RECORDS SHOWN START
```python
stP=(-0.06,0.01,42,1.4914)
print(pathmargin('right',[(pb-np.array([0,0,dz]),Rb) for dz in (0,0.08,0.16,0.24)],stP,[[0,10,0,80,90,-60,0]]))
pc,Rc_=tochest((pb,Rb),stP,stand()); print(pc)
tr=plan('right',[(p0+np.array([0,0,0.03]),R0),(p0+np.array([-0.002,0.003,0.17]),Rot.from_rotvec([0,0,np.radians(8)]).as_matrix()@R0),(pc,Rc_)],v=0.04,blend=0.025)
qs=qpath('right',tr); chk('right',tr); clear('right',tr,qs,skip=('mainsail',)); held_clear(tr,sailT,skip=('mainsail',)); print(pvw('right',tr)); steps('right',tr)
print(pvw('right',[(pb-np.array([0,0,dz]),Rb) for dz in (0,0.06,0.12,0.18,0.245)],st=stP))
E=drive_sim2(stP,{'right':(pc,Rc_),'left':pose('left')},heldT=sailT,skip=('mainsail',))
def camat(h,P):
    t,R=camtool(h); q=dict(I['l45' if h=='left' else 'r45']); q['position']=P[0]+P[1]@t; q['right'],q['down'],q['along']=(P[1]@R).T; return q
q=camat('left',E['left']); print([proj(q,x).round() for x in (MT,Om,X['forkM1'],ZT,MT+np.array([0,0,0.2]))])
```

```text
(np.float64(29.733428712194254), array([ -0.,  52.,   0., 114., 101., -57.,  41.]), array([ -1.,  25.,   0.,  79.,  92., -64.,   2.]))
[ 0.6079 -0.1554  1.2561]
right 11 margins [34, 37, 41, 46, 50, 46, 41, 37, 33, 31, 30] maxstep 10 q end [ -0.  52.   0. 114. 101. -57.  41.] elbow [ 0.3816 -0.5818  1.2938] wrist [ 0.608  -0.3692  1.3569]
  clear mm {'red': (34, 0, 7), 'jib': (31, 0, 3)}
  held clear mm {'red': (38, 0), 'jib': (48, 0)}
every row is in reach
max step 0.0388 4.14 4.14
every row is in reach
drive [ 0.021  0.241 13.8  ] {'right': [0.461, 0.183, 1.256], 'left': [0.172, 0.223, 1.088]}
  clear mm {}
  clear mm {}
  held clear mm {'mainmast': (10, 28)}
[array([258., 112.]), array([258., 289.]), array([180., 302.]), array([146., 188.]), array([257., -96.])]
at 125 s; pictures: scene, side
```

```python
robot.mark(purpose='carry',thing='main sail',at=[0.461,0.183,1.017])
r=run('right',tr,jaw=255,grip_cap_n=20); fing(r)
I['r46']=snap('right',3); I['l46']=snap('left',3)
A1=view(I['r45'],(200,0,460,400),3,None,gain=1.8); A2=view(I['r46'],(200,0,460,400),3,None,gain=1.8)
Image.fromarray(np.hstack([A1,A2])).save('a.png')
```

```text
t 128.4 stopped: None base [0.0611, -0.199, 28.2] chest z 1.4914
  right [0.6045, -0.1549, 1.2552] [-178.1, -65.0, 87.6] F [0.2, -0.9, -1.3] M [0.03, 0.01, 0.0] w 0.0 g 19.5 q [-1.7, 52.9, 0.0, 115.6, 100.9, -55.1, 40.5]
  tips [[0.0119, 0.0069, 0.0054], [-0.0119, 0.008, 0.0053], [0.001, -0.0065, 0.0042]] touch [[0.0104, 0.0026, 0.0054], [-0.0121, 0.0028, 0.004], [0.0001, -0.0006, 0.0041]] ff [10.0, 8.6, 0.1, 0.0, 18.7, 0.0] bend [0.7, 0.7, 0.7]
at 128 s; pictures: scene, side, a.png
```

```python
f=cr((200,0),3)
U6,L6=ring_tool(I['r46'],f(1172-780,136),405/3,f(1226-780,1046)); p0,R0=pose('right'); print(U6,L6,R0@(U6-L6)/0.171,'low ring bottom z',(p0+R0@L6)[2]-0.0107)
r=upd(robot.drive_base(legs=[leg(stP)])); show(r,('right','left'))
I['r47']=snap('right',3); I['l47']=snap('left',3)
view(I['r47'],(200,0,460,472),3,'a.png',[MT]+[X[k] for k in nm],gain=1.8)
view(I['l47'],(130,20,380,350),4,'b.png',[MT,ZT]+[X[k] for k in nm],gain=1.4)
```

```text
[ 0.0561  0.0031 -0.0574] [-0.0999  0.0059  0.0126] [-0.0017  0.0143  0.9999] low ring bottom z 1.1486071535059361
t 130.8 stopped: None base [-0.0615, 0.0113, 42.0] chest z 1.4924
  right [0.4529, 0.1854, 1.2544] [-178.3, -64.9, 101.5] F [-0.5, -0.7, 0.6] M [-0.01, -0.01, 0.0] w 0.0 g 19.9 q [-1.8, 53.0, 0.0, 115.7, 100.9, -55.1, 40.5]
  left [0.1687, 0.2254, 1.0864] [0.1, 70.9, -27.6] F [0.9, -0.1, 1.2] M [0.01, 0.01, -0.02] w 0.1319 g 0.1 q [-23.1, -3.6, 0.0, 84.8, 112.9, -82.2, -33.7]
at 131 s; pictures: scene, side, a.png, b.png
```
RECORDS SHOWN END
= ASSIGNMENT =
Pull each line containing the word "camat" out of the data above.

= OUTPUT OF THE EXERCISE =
def camat(h,P):
q=camat('left',E['left']); print([proj(q,x).round() for x in (MT,Om,X['forkM1'],ZT,MT+np.array([0,0,0.2]))])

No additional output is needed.